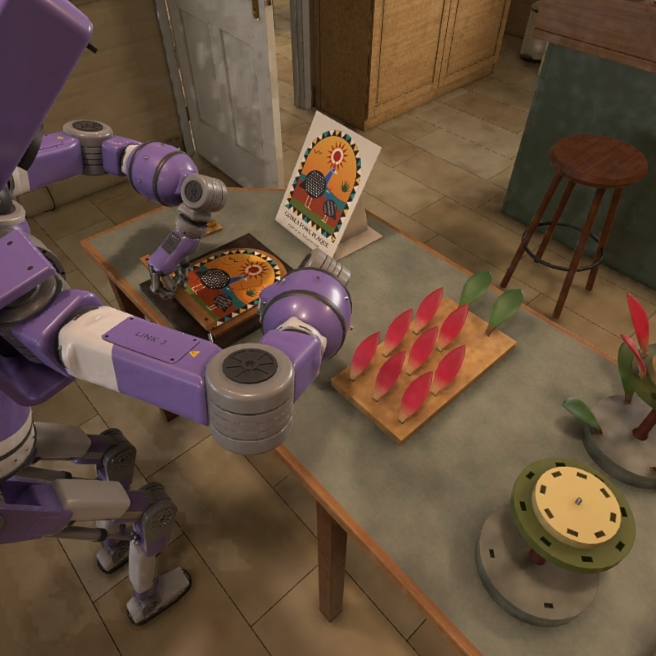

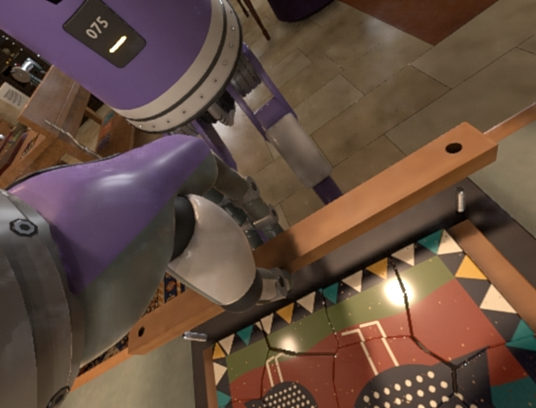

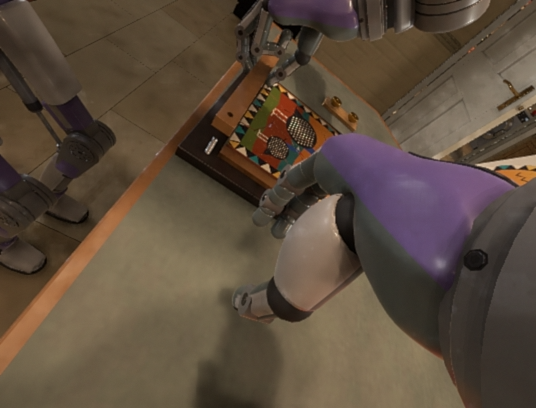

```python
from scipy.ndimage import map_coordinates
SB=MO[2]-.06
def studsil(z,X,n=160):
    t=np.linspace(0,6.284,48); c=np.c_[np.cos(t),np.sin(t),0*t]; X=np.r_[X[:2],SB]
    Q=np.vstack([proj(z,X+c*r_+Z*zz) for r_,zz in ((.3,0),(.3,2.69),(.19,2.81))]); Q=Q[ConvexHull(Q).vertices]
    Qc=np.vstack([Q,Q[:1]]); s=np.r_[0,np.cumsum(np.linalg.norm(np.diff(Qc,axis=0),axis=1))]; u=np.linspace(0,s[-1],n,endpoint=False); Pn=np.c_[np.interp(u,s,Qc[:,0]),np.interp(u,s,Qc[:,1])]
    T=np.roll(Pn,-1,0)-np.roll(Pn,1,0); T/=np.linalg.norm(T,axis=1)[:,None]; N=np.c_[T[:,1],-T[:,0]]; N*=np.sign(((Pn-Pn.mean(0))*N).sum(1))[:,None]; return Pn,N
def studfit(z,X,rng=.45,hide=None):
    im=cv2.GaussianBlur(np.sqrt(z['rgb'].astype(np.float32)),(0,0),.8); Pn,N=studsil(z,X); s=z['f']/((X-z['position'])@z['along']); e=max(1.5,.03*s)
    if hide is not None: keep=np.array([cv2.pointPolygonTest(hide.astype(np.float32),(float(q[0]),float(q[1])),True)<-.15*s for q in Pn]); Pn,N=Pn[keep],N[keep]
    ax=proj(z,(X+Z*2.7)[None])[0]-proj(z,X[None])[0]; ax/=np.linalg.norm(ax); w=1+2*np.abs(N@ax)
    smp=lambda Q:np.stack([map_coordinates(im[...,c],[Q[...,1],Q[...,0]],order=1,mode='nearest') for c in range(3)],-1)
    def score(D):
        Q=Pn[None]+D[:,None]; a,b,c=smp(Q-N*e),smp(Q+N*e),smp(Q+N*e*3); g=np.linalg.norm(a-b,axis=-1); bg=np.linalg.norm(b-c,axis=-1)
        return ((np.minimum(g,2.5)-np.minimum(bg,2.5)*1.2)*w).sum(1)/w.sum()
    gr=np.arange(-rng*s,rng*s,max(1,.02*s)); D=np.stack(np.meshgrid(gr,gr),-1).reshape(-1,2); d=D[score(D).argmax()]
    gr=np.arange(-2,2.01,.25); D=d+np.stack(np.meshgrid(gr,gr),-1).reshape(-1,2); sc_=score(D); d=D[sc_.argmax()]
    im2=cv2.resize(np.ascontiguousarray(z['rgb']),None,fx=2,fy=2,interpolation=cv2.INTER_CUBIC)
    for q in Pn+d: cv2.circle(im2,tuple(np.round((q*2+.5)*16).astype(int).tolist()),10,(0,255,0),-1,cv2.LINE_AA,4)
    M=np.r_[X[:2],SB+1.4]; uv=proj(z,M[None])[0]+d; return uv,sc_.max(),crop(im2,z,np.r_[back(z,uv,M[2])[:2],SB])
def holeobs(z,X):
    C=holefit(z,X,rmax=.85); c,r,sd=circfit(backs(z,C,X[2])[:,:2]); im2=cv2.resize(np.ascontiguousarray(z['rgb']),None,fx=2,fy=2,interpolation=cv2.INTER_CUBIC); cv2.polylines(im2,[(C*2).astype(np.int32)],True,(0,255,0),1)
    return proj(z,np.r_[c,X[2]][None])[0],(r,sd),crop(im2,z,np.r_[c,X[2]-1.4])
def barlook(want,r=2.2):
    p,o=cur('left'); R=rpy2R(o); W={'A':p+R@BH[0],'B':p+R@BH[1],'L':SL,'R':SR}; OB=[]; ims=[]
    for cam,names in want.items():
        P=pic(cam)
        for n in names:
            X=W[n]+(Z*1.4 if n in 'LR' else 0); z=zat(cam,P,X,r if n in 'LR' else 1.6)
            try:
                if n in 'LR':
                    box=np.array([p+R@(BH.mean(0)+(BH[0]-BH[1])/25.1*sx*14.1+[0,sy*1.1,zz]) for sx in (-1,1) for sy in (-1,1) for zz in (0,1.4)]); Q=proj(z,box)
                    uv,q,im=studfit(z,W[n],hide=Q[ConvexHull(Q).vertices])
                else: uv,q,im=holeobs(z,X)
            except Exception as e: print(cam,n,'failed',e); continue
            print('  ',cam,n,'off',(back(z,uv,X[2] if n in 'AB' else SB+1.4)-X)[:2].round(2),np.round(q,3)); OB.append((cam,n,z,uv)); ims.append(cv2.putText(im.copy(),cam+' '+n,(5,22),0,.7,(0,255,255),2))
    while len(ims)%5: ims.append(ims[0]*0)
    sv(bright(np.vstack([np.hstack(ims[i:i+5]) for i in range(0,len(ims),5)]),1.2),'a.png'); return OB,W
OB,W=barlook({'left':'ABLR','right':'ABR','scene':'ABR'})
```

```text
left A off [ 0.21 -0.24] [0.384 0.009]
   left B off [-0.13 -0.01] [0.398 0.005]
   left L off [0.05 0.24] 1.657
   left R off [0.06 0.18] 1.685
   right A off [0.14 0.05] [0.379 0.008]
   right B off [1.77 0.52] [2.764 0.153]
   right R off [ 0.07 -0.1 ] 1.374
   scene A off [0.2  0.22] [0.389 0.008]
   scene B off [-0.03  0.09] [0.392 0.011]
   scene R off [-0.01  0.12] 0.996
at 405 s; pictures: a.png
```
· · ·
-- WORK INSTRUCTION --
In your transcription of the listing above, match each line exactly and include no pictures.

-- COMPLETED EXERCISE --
```python
from scipy.ndimage import map_coordinates
SB=MO[2]-.06
def studsil(z,X,n=160):
    t=np.linspace(0,6.284,48); c=np.c_[np.cos(t),np.sin(t),0*t]; X=np.r_[X[:2],SB]
    Q=np.vstack([proj(z,X+c*r_+Z*zz) for r_,zz in ((.3,0),(.3,2.69),(.19,2.81))]); Q=Q[ConvexHull(Q).vertices]
    Qc=np.vstack([Q,Q[:1]]); s=np.r_[0,np.cumsum(np.linalg.norm(np.diff(Qc,axis=0),axis=1))]; u=np.linspace(0,s[-1],n,endpoint=False); Pn=np.c_[np.interp(u,s,Qc[:,0]),np.interp(u,s,Qc[:,1])]
    T=np.roll(Pn,-1,0)-np.roll(Pn,1,0); T/=np.linalg.norm(T,axis=1)[:,None]; N=np.c_[T[:,1],-T[:,0]]; N*=np.sign(((Pn-Pn.mean(0))*N).sum(1))[:,None]; return Pn,N
def studfit(z,X,rng=.45,hide=None):
    im=cv2.GaussianBlur(np.sqrt(z['rgb'].astype(np.float32)),(0,0),.8); Pn,N=studsil(z,X); s=z['f']/((X-z['position'])@z['along']); e=max(1.5,.03*s)
    if hide is not None: keep=np.array([cv2.pointPolygonTest(hide.astype(np.float32),(float(q[0]),float(q[1])),True)<-.15*s for q in Pn]); Pn,N=Pn[keep],N[keep]
    ax=proj(z,(X+Z*2.7)[None])[0]-proj(z,X[None])[0]; ax/=np.linalg.norm(ax); w=1+2*np.abs(N@ax)
    smp=lambda Q:np.stack([map_coordinates(im[...,c],[Q[...,1],Q[...,0]],order=1,mode='nearest') for c in range(3)],-1)
    def score(D):
        Q=Pn[None]+D[:,None]; a,b,c=smp(Q-N*e),smp(Q+N*e),smp(Q+N*e*3); g=np.linalg.norm(a-b,axis=-1); bg=np.linalg.norm(b-c,axis=-1)
        return ((np.minimum(g,2.5)-np.minimum(bg,2.5)*1.2)*w).sum(1)/w.sum()
    gr=np.arange(-rng*s,rng*s,max(1,.02*s)); D=np.stack(np.meshgrid(gr,gr),-1).reshape(-1,2); d=D[score(D).argmax()]
    gr=np.arange(-2,2.01,.25); D=d+np.stack(np.meshgrid(gr,gr),-1).reshape(-1,2); sc_=score(D); d=D[sc_.argmax()]
    im2=cv2.resize(np.ascontiguousarray(z['rgb']),None,fx=2,fy=2,interpolation=cv2.INTER_CUBIC)
    for q in Pn+d: cv2.circle(im2,tuple(np.round((q*2+.5)*16).astype(int).tolist()),10,(0,255,0),-1,cv2.LINE_AA,4)
    M=np.r_[X[:2],SB+1.4]; uv=proj(z,M[None])[0]+d; return uv,sc_.max(),crop(im2,z,np.r_[back(z,uv,M[2])[:2],SB])
def holeobs(z,X):
    C=holefit(z,X,rmax=.85); c,r,sd=circfit(backs(z,C,X[2])[:,:2]); im2=cv2.resize(np.ascontiguousarray(z['rgb']),None,fx=2,fy=2,interpolation=cv2.INTER_CUBIC); cv2.polylines(im2,[(C*2).astype(np.int32)],True,(0,255,0),1)
    return proj(z,np.r_[c,X[2]][None])[0],(r,sd),crop(im2,z,np.r_[c,X[2]-1.4])
def barlook(want,r=2.2):
    p,o=cur('left'); R=rpy2R(o); W={'A':p+R@BH[0],'B':p+R@BH[1],'L':SL,'R':SR}; OB=[]; ims=[]
    for cam,names in want.items():
        P=pic(cam)
        for n in names:
            X=W[n]+(Z*1.4 if n in 'LR' else 0); z=zat(cam,P,X,r if n in 'LR' else 1.6)
            try:
                if n in 'LR':
                    box=np.array([p+R@(BH.mean(0)+(BH[0]-BH[1])/25.1*sx*14.1+[0,sy*1.1,zz]) for sx in (-1,1) for sy in (-1,1) for zz in (0,1.4)]); Q=proj(z,box)
                    uv,q,im=studfit(z,W[n],hide=Q[ConvexHull(Q).vertices])
                else: uv,q,im=holeobs(z,X)
            except Exception as e: print(cam,n,'failed',e); continue
            print('  ',cam,n,'off',(back(z,uv,X[2] if n in 'AB' else SB+1.4)-X)[:2].round(2),np.round(q,3)); OB.append((cam,n,z,uv)); ims.append(cv2.putText(im.copy(),cam+' '+n,(5,22),0,.7,(0,255,255),2))
    while len(ims)%5: ims.append(ims[0]*0)
    sv(bright(np.vstack([np.hstack(ims[i:i+5]) for i in range(0,len(ims),5)]),1.2),'a.png'); return OB,W
OB,W=barlook({'left':'ABLR','right':'ABR','scene':'ABR'})
```

```text
left A off [ 0.21 -0.24] [0.384 0.009]
   left B off [-0.13 -0.01] [0.398 0.005]
   left L off [0.05 0.24] 1.657
   left R off [0.06 0.18] 1.685
   right A off [0.14 0.05] [0.379 0.008]
   right B off [1.77 0.52] [2.764 0.153]
   right R off [ 0.07 -0.1 ] 1.374
   scene A off [0.2  0.22] [0.389 0.008]
   scene B off [-0.03  0.09] [0.392 0.011]
   scene R off [-0.01  0.12] 0.996
at 405 s; pictures: a.png
```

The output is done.